Serial conman Christopher Westcott was jailed five years ago for stealing cash put aside by the elderly and dying for their burials when he ran Cathedral Funeral Services in Durham.
He also diverted a phone line from a rival undertaker so he could steal business from him.
Following his release from a three-and- a-half -year prison sentence Westcott, 47, turned his hand to the pub trade.
And yesterday he was sentenced at Durham Crown Court for offences of theft.
Westcott admitted the theft of more than £500 of fixtures and fittings from the Travellers Rest pub in Burnopfield, County Durham, which he ran with his partner Andrew Wright-Morrow for a few months in 2010.
Westcott, who now lives in Powlett Street, Darlington, took away £540 worth of gear from the pub in The Leazes, Burnopfield, County Durham, before quitting his job as manager there.

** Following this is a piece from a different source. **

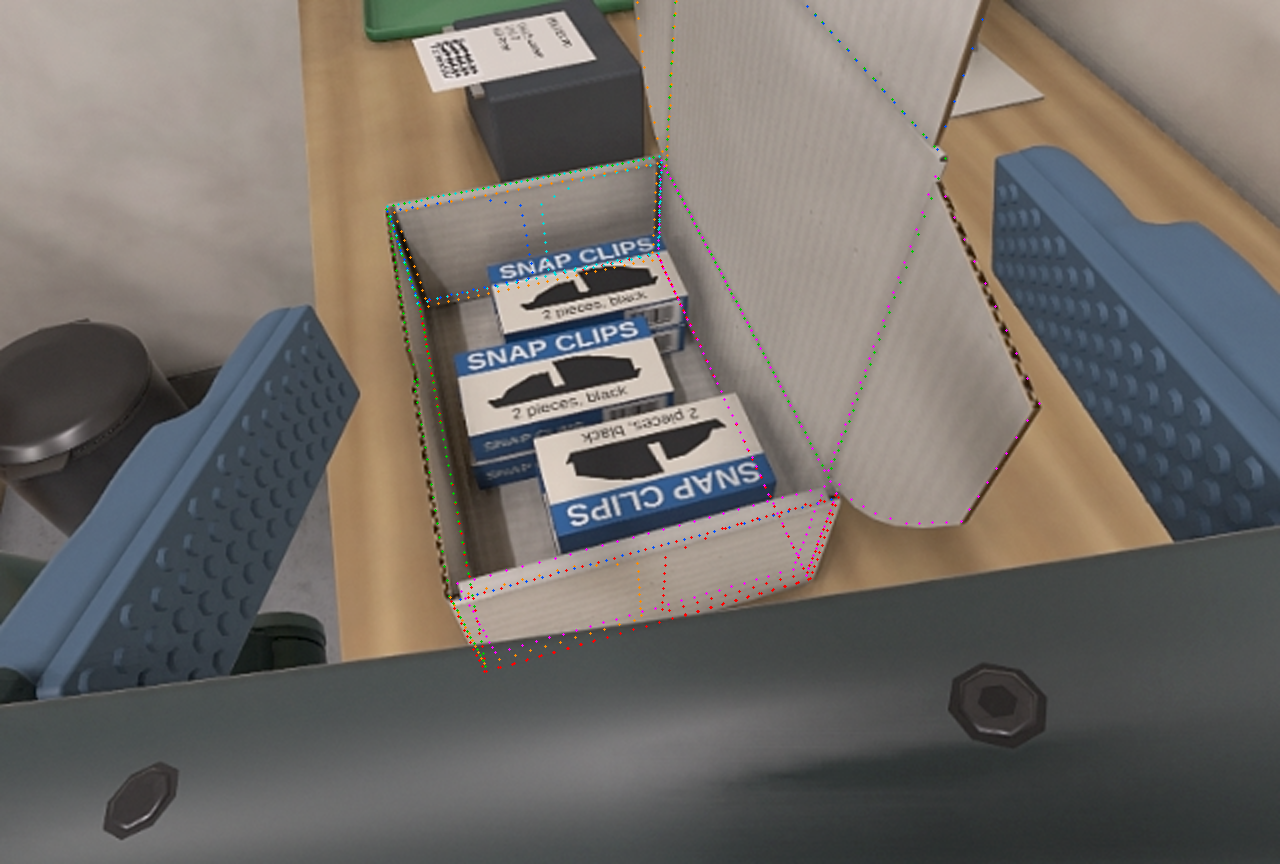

The items he has admitted stealing from Scottish and Newcastle Breweries included bar stools, bench seats, stools, patio doors, pictures of local scenes and a portrait of Colonel James Herbert Porter who refined the recipe for Newcastle Brown Ale.
Katherine Dunn, prosecuting, said a barmaid asked why he was removing items from the pub before leaving, and he told her he was organising a barbecue. She said: “He is clearly a dishonest man who received sentences for dishonesty.”
Ms Dunn said Westcott had been convicted in November 2005 of stealing money from grieving relatives paid to him to bury their elderly loved ones and was jailed the following year.
He had been operating Cathedral Funeral Services in Front Street, Framwellgate Moor, Durham, and advertised the firm as “a Christian organisation firmly believing in giving our best to our clients”.
But instead Westcott pocketed the cash. The sums involved ranged from between £1,125 and £1,695 which was taken from customers pre-paying by instalments for the funerals of their elderly relatives.
He has a long history of dishonesty. The conman was given a six-month jail term at Newcastle Crown Court in April, 1989, for four counts each of theft and obtaining by deception. He asked for 58 similar offences to be taken into consideration.
In August 2003, Gateshead magistrates fined him £1,200, with an order to pay £118 costs, for attempting to obtain by deception.
He was convicted at Durham Crown Court in 2003 for defrauding a former business partner in the funeral service, by setting up on his own and having that man’s phone calls diverted to Cathedral Funeral Services.
When clients asked to speak to his former partner, whom they believed they were calling, Westcott told them he was no longer in the funeral business and had instead gone to Spain to drive buses.
On that occasion he was given a 160-hour community punishment order and ordered to pay £595 compensation for two counts of obtaining by deception.
Yesterday Recorder Martin Bethel, presiding at Durham Crown Court, told Westcott: “You have a bad record for offences of dishonesty and I am reluctant to let you go scot free. This offence is another blip on your record.”
But he spared him jail after his barrister, Andrew Findlay, said he had promised to pay back all the money he had stolen from the brewery. Instead he was sentenced to a six-month community order with six months’ supervision.